Ascolta Oiseaux exotiques da YouTube
Ascolta Oiseaux exotiques da YouTube
Per approfondire consiglio la voce a lui dedicata in wikipedia italiana e inglese.
[alcune parti e immagini di questo post sono tratte pari pari da Wikipedia]
Benissimo, complimenti come sempre. Conosci qualche libro su Messiaen in italiano?
ps: a volte il tuo anti spam non funziona: mi dice che sono un somaro e invece no, io sono ancora in grado di sommare un due ad uno zero : D
Saluti
Conosco (ma non ho letto)
Il suono dell’estasi. Messiaen dal Banquet céleste alla Turangalîla-Symphonie di Pozzi Raffaele
Prezzo: € 25.00 a libreriauniversitaria.it
a questo punto, PRETENDO che tu scriva “una breve storia della musica del ‘900”. sei troppo bravo.
🙂
grazie mauro, magnifico
messiaen é giusto un compositore che , a causa dei pregiudizi e delle facili ettichette, resta, nonostante tutto, da riscoprire… paradossalmente molti conoscono Karlheinz e Luciao … o Zappa ma non sanno nemmeno che Oliver ha lasciato una vasta quantitá di saggezza sonora…

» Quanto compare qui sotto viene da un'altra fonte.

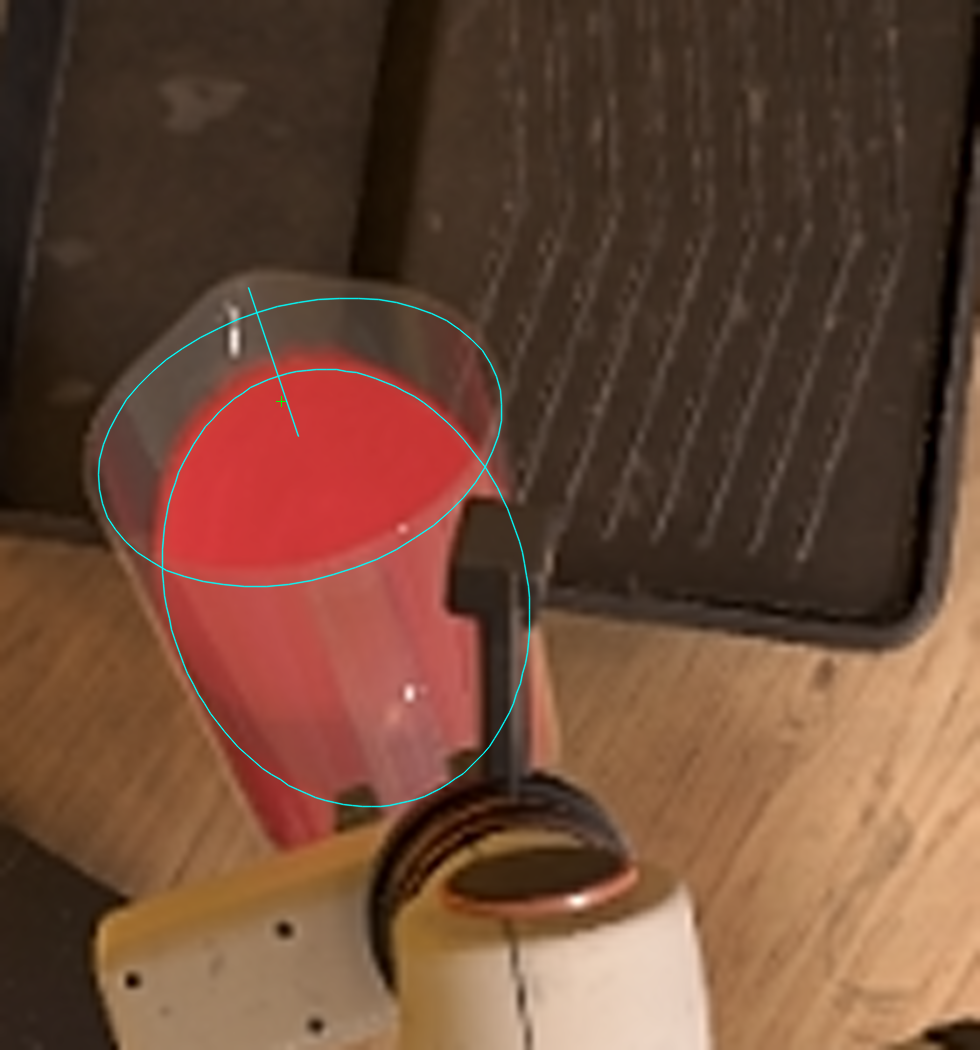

Gli unici a conoscerlo , quasi per obbligo, sono gli… organisti classici!
@vinz: l’ho già scritta 🙂
scherzi a parte, questi post mi servono anche a fare le dispense per gli studenti e a volte, invece, sono tratti dalle dispense che ho già fatto.
il problema è che non posso metterle in rete così come sono a causa degli esempi musicali…
scusa ma si dice “sinesteta” e non “sinottico”. E comunque Messiaen non ha inventato un bel nulla. La scala octotonica ad esempio la usava già Rimsky-Korsakov. Pochi compositori sono tanto sovrastimati quanto Messiaen. La cosa mi sorprende sempre…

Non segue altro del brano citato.